Persistent asthma damages the cardiovascular system
Persistent asthma in adulthood she seems strengthened by it plaque build-up in the carotid arteries increase the risk of heart attack and stroke.
In a new study involving experts from University of Washington was investigated whether persistent asthma with storage plaques in the carotid artery (carotid arteries). The results are published in the Journal of the American Heart Association.
Data from the MESA study were evaluated
The team used data from Multi-Ethnic Study of Atherosclerosis (MESA), which included nearly 7,000 participants who started the course no cardiovascular disease had
In the current study, the researchers used data from 5,029 participants evaluated, who were on average 61 years old and at the beginning Risk factors for cardiovascular diseases were found. Carotid artery ultrasound data were also available for all participants, and 53 percent were female.
Participants were divided into three different categories: those with persistent asthma, intermittent asthma, and those without asthma. 109 participants they fell into the subgroup with persistent asthma, 388 participants into the subgroup with intermittent asthma and the remaining participants had no asthma.
Plaque measured in the carotid artery
At the beginning of the MESA study ultrasound examinations left and right carotid arteries to identify plaques in the carotid artery. The researchers explain that based on the number of plaques in the walls of both carotid arteries, the total value of the load was calculated.
In addition, blood levels of inflammatory biomarkers were also identified Interleukin-6 (IL-6) a C-reactive protein (CRP), the researchers add.
Dilated deposits of the carotid artery
Data analysis showed this 67 percent of participants with persistent asthma had plaques in the carotid artery, whereas this was the only case 49.5 percent of people with intermittent asthma and for 50.5 percent participants without asthma.
Additionally, people with persistent asthma who had plaques in the carotid artery had an average of two plaques, while the other groups had only one plaque on average.
The risk doubled for persistent asthma
After data were adjusted for possible confounding factors such as age, gender, weight, prescription drug use, or smoking, participants were assigned persistent asthma almost as compared to people without asthma twice as high The likelihood of plaque in their carotid arteries, according to the research team.
Additionally, participants with persistent asthma reported higher values inflammatory biomarkers on. “Participants with persistent asthma had elevated levels of inflammation in their blood even when their asthma was treated with medication, underscoring the inflammatory nature of asthma.” explains the author of the study Matthew C. Tattersall in a press release from the American Heart Association.
“This analysis tells us that the increased risk of carotid plaques in people with persistent asthma is likely influenced by multiple factors“, so Tattersall.

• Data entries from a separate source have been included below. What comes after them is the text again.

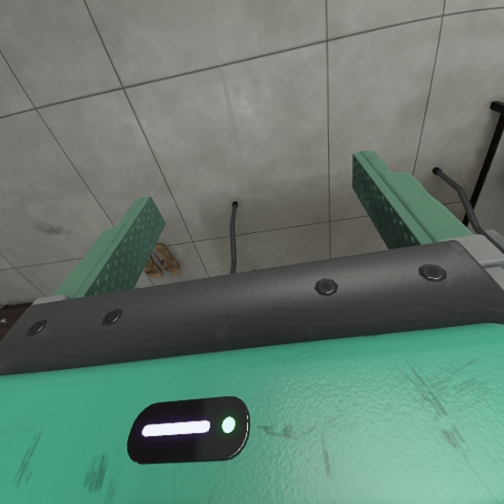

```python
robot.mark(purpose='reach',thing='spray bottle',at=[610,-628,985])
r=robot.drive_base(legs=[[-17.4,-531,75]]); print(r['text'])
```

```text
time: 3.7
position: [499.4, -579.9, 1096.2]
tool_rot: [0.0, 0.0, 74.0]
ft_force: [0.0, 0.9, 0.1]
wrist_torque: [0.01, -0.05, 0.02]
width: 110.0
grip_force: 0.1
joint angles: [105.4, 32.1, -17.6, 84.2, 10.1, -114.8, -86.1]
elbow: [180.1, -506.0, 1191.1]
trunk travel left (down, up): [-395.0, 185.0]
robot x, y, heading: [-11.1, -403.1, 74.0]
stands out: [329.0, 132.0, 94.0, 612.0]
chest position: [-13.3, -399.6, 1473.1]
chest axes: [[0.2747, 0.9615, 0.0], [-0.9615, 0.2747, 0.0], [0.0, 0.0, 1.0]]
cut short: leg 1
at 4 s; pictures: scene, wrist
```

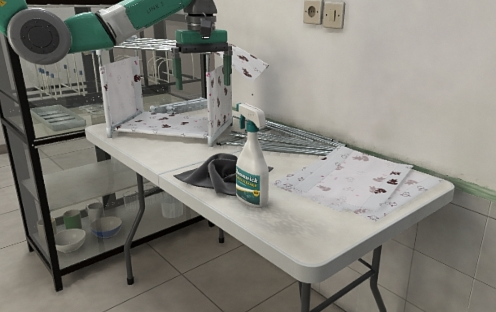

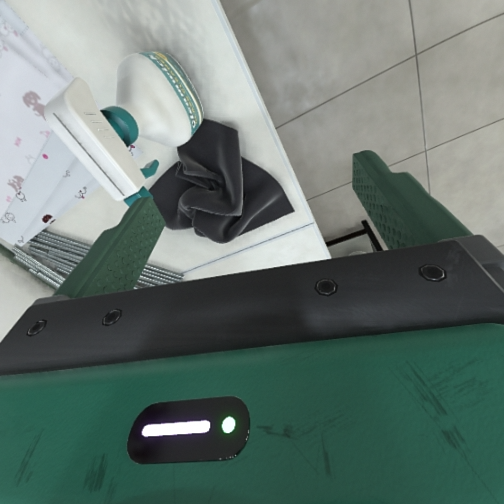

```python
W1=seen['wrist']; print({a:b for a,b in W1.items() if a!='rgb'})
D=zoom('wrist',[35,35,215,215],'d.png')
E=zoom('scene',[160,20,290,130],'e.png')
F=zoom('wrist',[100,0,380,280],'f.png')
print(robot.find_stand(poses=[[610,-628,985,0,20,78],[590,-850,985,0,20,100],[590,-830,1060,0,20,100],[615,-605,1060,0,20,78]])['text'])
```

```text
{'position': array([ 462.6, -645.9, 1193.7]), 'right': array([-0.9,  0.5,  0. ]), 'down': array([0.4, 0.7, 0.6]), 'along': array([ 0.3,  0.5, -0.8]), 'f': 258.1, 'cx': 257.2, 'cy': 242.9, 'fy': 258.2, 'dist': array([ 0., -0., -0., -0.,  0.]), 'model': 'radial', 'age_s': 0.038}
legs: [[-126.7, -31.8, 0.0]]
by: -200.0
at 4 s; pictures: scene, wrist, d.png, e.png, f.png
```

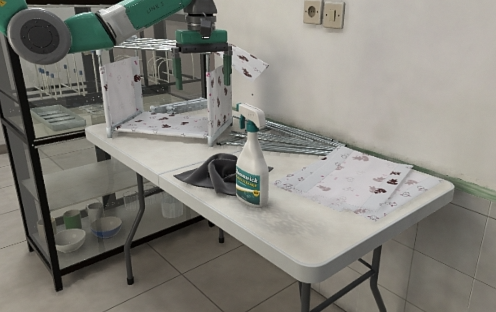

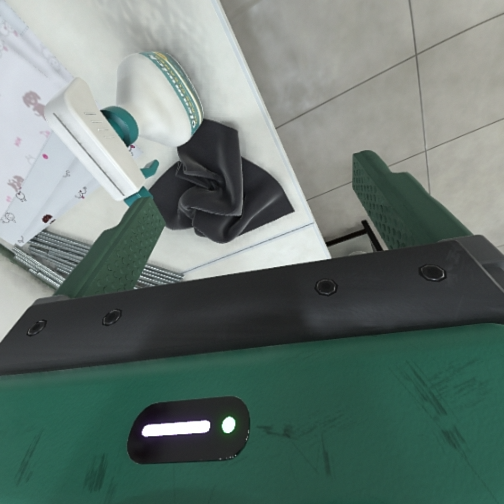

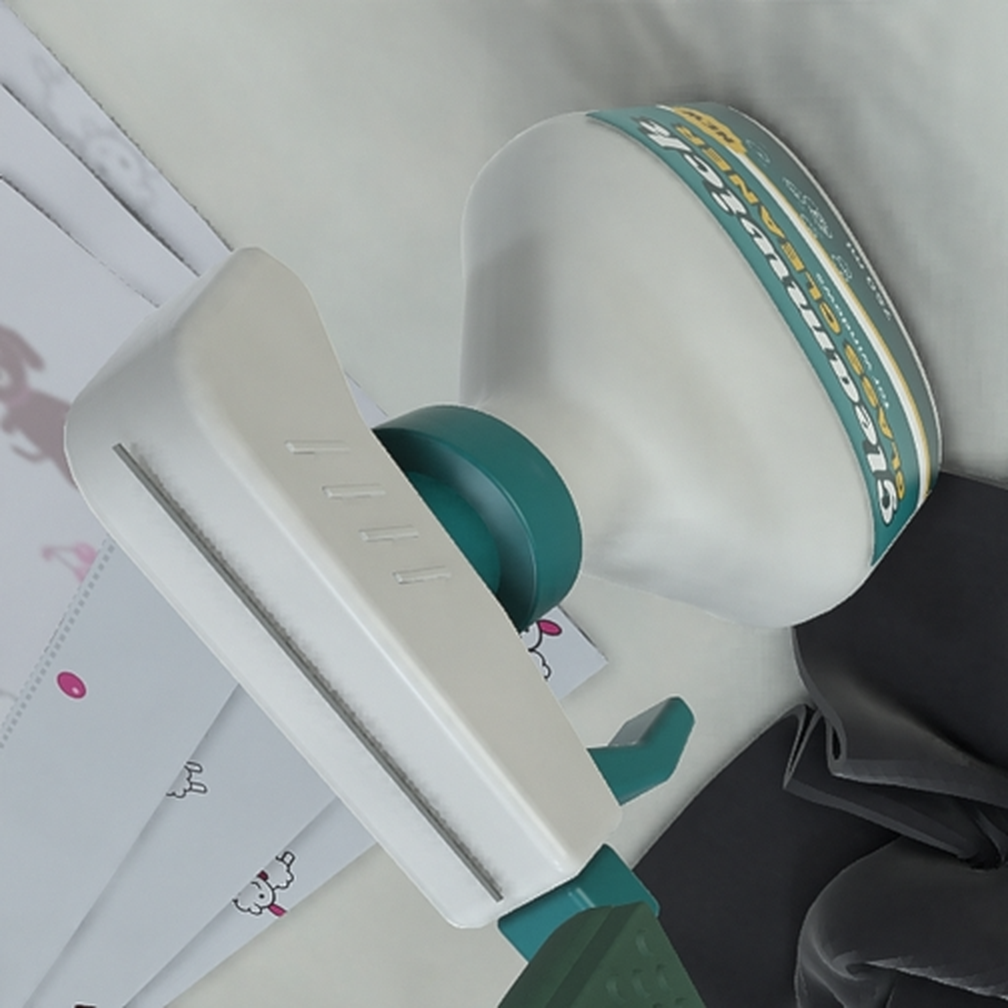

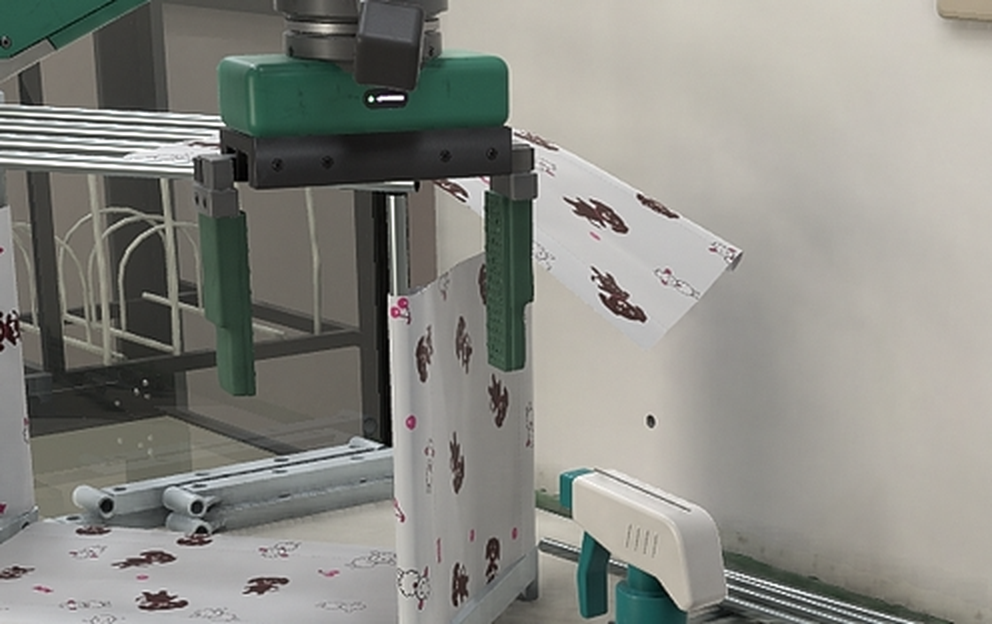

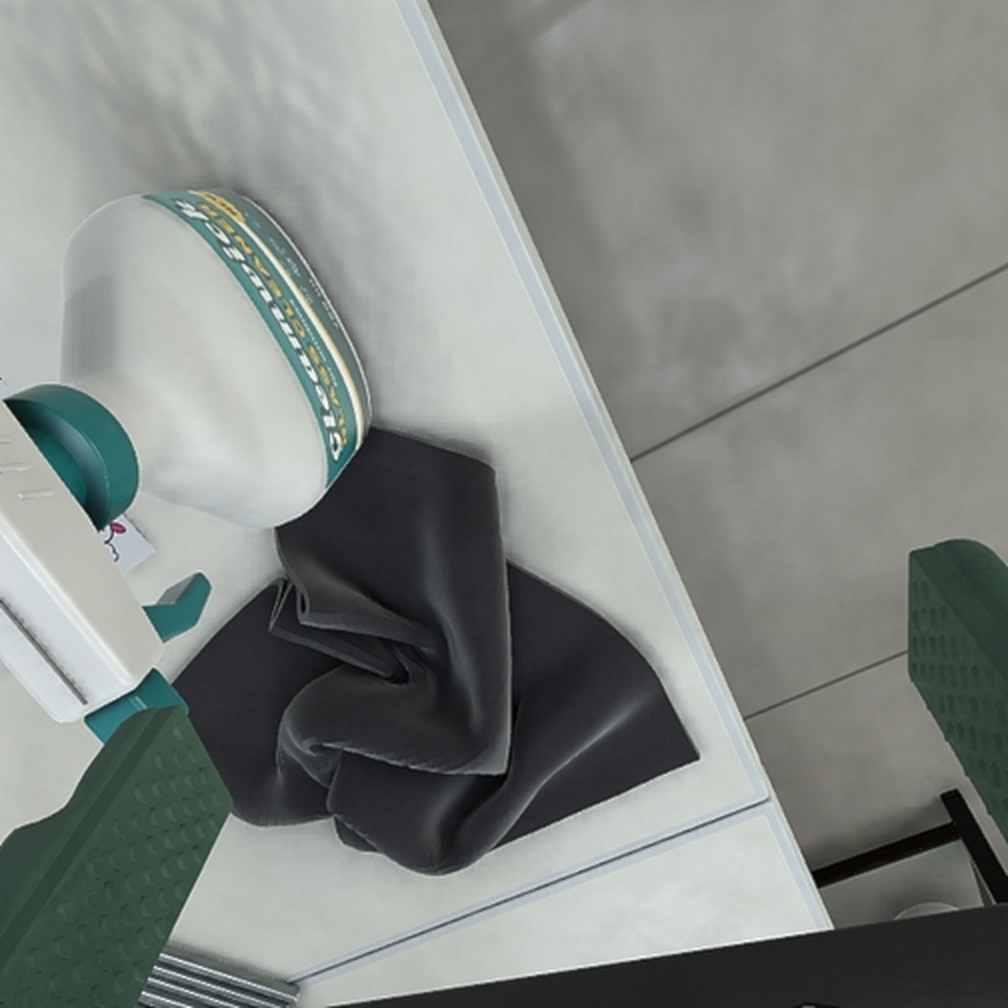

Higher levels of inflammation are also known to lead to negative effects on the cardiovascular system.
One Chronic inflammation contribute to the creation plaques in the arteries which can break loose and cause a heart attack or stroke.
“Many doctors and patients do not realize that the inflammation in the airways in asthma can affect the arteries“, he emphasizes Tattersall. In more severe forms of asthma, treatment of cardiovascular risk factors by adjusting the so-called lifestyle and diet therefore, they will particularly contribute to prevention. (as)
Author and source information
This text meets the requirements of the medical literature, medical guidelines and current studies and has been reviewed by health professionals.
- Matthew C. Tattersall, Alison S. Dasiewicz, Robyn L. McClelland, Nizar N. Jarjour, Claudia E. Korcarz, et al.: Persistent asthma is associated with carotid plaque in MESA; in: Journal of the American Heart Association (veröffentlicht 23.11.2022), JAHA
- American Heart Association: Persistent asthma associated with increased plaque buildup in arteries leading to the brain (veröffentlicht 23.11.2022), American Heart Association
This article contains general advice only and should not be used for self-diagnosis or treatment. It cannot replace a doctor’s visit.